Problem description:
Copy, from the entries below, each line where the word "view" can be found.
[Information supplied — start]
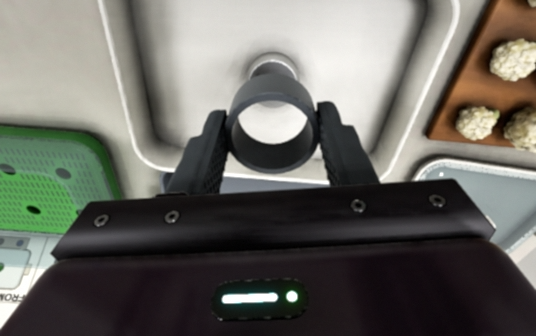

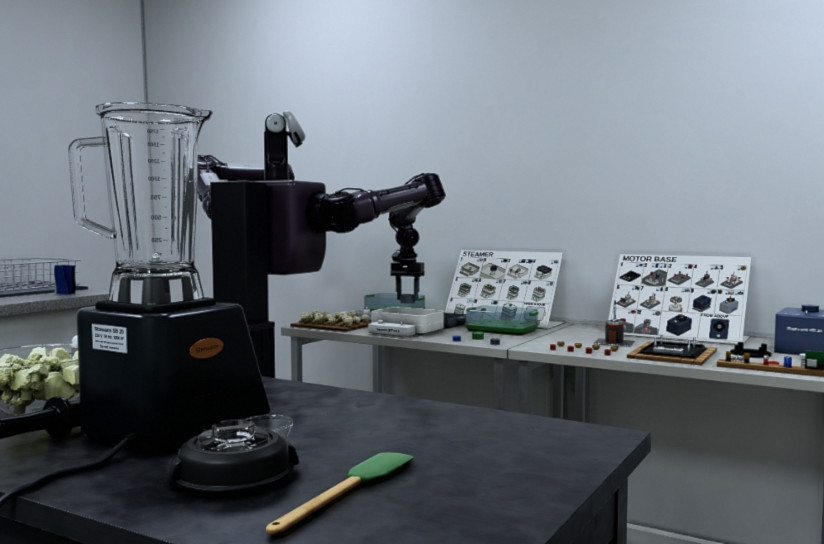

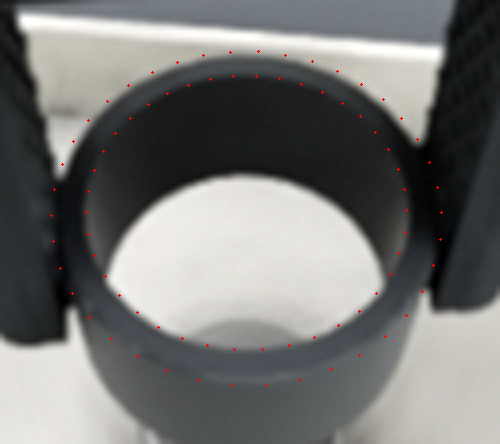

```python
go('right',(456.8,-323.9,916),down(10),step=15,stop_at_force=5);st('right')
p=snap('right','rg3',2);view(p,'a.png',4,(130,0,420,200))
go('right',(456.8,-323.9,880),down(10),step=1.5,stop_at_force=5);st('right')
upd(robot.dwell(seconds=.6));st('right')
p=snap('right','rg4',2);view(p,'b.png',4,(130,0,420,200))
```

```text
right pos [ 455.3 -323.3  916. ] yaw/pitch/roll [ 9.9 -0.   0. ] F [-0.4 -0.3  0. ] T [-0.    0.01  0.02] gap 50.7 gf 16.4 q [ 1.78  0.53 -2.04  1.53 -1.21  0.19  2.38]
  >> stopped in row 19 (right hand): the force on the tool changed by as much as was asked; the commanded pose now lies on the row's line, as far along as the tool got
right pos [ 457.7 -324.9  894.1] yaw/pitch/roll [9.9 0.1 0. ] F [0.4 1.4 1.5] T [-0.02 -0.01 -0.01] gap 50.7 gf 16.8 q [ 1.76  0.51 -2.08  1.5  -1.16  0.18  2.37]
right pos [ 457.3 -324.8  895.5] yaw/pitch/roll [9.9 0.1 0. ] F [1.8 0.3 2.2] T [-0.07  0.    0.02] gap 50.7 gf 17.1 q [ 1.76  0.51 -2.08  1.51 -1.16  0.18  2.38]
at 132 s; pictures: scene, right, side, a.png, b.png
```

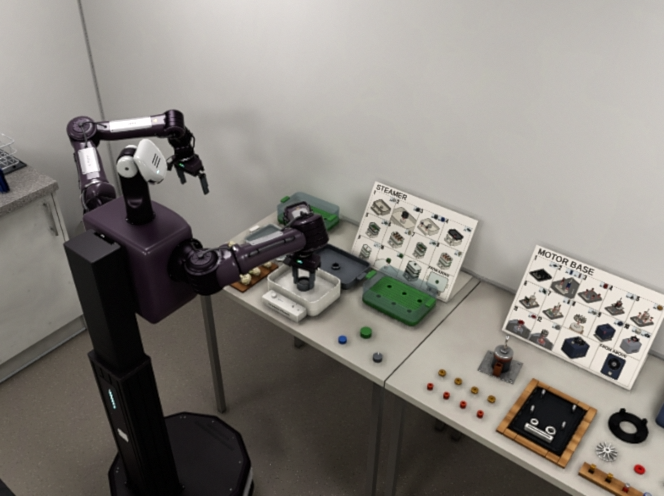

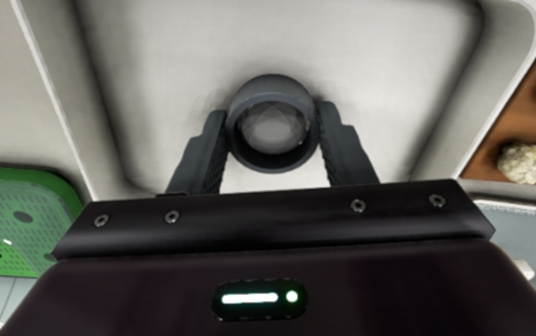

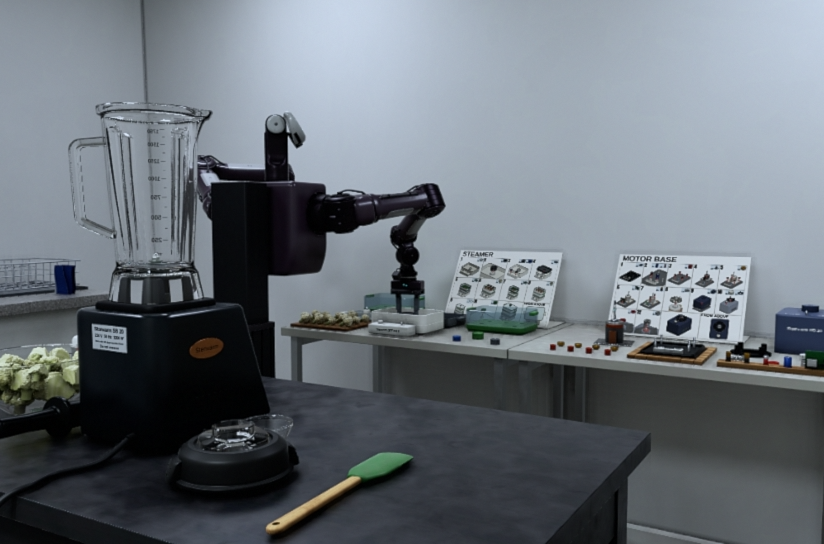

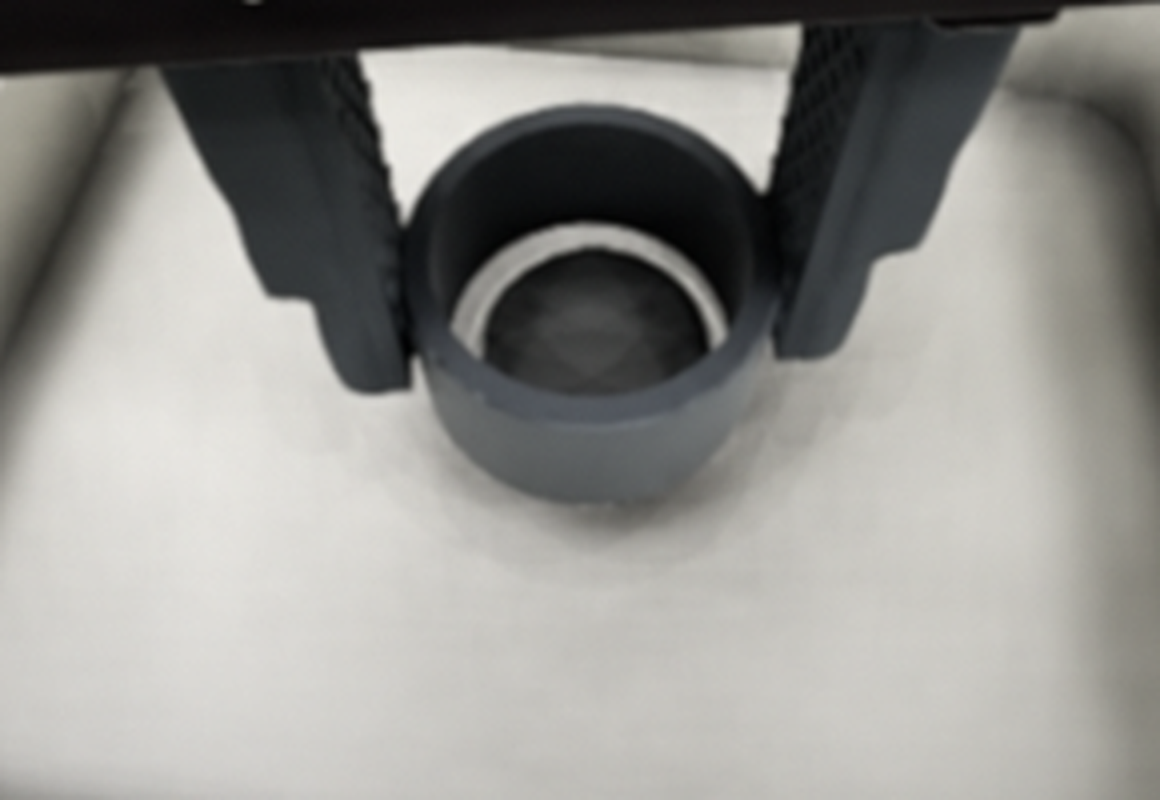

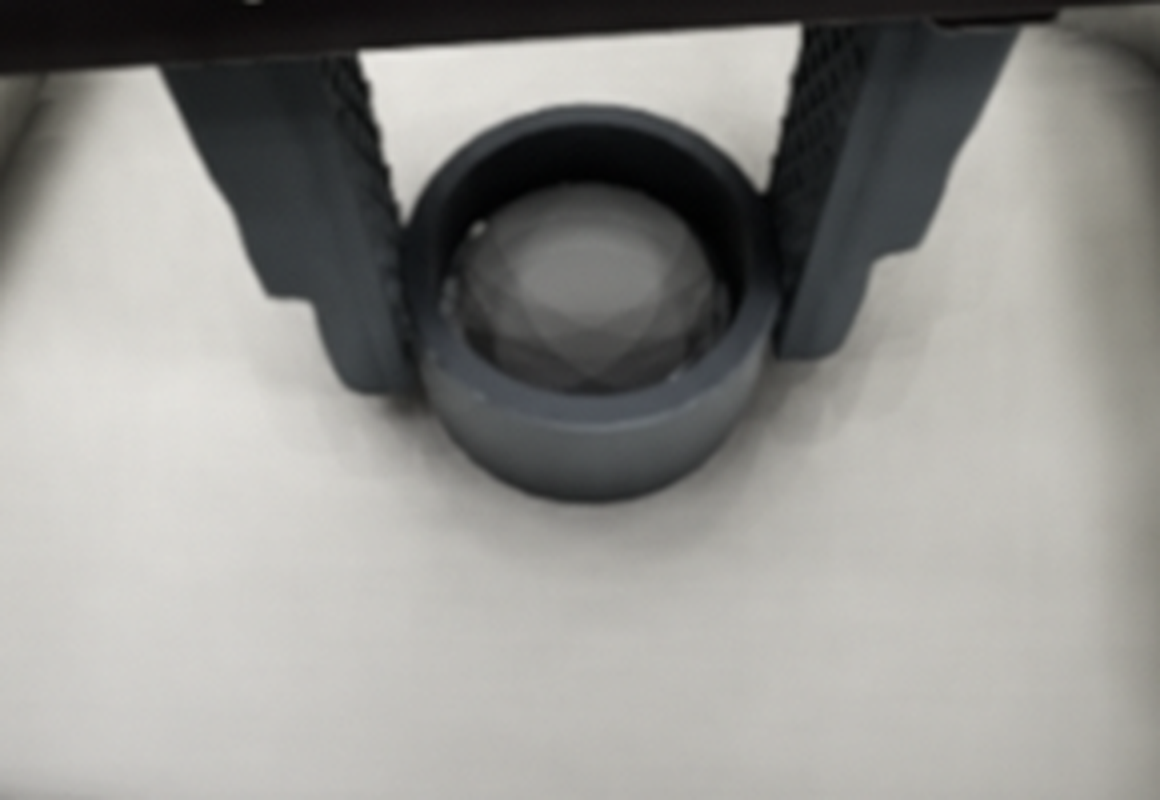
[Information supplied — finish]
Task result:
p=snap('right','rg3',2);view(p,'a.png',4,(130,0,420,200))
p=snap('right','rg4',2);view(p,'b.png',4,(130,0,420,200))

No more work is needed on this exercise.